It is wearing sunglasses to protect your eyes from the sun, not to disappear.

It is changing your hair because you want to, not to be accepted.

It is caring for your body to support your health, not to earn worth.

It is honoring your history, your presence, and your voice.

It is being who you are, without apology.

This is not selfishness. It is self respect. It is becoming your own safe place.


Now I want to invite you into that same return with a simple question: Is there something you hold that keeps you from feeling at home in yourself?

Most of us have at least one thing.

A feature.

A feeling.

A truth we keep editing just to be accepted.

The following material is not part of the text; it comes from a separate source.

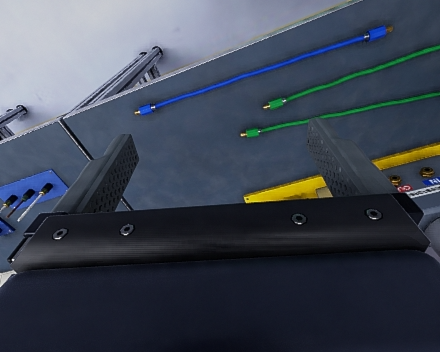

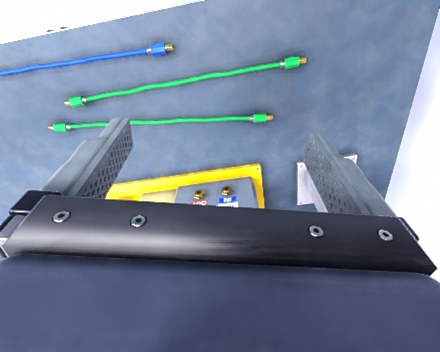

When you feel yourself pulling away from who you are, practice these tools repeatedly. They build awareness over time and guide you back to belonging to yourself.


Mirror Practice

Look at yourself in the mirror for 10 seconds.

Relax your shoulders.

Say: This is me. I am enough.


No Explanation Pause

When you feel the urge to explain yourself, stop.

Take one breath.

Say less than you planned.

Let silence do the work.


Pace Reset

Notice your speed.

Slow one thing down by half.

Your walk.

Your speech.

Your breathing.

Belonging grows at a human pace.


Permission Slip

Silently give yourself permission: I am allowed to take up space.

Repeat once.

Then move on.


Belonging Check-In

Ask yourself: Am I performing right now?

If yes, soften your face and slow your breath.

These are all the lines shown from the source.